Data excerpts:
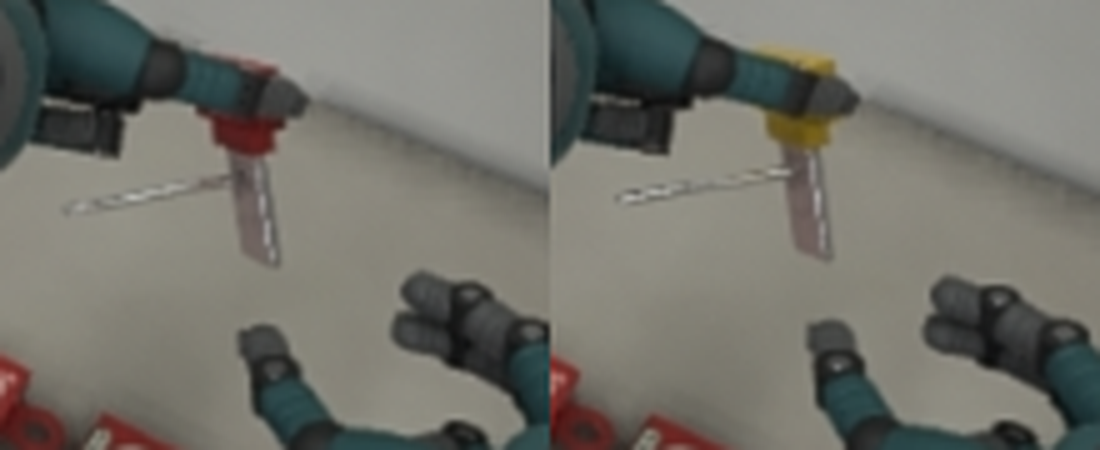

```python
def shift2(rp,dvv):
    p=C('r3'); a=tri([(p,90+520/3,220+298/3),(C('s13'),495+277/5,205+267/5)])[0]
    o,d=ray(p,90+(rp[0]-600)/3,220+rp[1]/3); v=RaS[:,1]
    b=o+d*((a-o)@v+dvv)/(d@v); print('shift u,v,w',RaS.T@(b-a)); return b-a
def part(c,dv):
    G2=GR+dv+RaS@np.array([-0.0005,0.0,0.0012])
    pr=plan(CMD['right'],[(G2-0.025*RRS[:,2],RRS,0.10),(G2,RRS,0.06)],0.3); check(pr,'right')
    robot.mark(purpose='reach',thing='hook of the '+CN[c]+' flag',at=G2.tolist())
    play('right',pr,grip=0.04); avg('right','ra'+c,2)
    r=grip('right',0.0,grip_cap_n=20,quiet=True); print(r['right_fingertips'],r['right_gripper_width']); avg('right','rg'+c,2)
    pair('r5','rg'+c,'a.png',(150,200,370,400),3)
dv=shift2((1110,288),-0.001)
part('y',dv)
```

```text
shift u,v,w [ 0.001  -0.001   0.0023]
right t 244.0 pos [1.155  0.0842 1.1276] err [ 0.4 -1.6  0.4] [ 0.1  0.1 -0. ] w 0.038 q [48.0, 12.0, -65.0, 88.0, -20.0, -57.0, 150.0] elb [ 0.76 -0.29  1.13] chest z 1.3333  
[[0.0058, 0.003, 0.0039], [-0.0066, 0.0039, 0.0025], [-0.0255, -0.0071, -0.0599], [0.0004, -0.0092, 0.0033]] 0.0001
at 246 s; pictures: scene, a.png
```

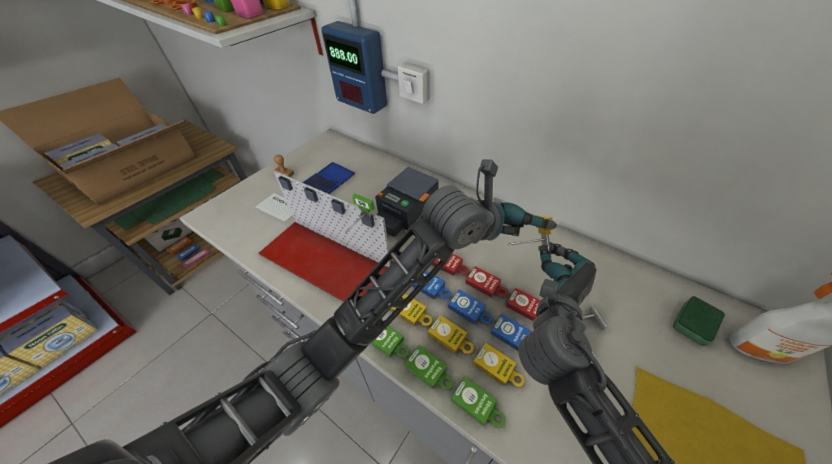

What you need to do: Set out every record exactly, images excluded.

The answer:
```python
def shift2(rp,dvv):
    p=C('r3'); a=tri([(p,90+520/3,220+298/3),(C('s13'),495+277/5,205+267/5)])[0]
    o,d=ray(p,90+(rp[0]-600)/3,220+rp[1]/3); v=RaS[:,1]
    b=o+d*((a-o)@v+dvv)/(d@v); print('shift u,v,w',RaS.T@(b-a)); return b-a
def part(c,dv):
    G2=GR+dv+RaS@np.array([-0.0005,0.0,0.0012])
    pr=plan(CMD['right'],[(G2-0.025*RRS[:,2],RRS,0.10),(G2,RRS,0.06)],0.3); check(pr,'right')
    robot.mark(purpose='reach',thing='hook of the '+CN[c]+' flag',at=G2.tolist())
    play('right',pr,grip=0.04); avg('right','ra'+c,2)
    r=grip('right',0.0,grip_cap_n=20,quiet=True); print(r['right_fingertips'],r['right_gripper_width']); avg('right','rg'+c,2)
    pair('r5','rg'+c,'a.png',(150,200,370,400),3)
dv=shift2((1110,288),-0.001)
part('y',dv)
```

```text
shift u,v,w [ 0.001  -0.001   0.0023]
right t 244.0 pos [1.155  0.0842 1.1276] err [ 0.4 -1.6  0.4] [ 0.1  0.1 -0. ] w 0.038 q [48.0, 12.0, -65.0, 88.0, -20.0, -57.0, 150.0] elb [ 0.76 -0.29  1.13] chest z 1.3333  
[[0.0058, 0.003, 0.0039], [-0.0066, 0.0039, 0.0025], [-0.0255, -0.0071, -0.0599], [0.0004, -0.0092, 0.0033]] 0.0001
at 246 s; pictures: scene, a.png
```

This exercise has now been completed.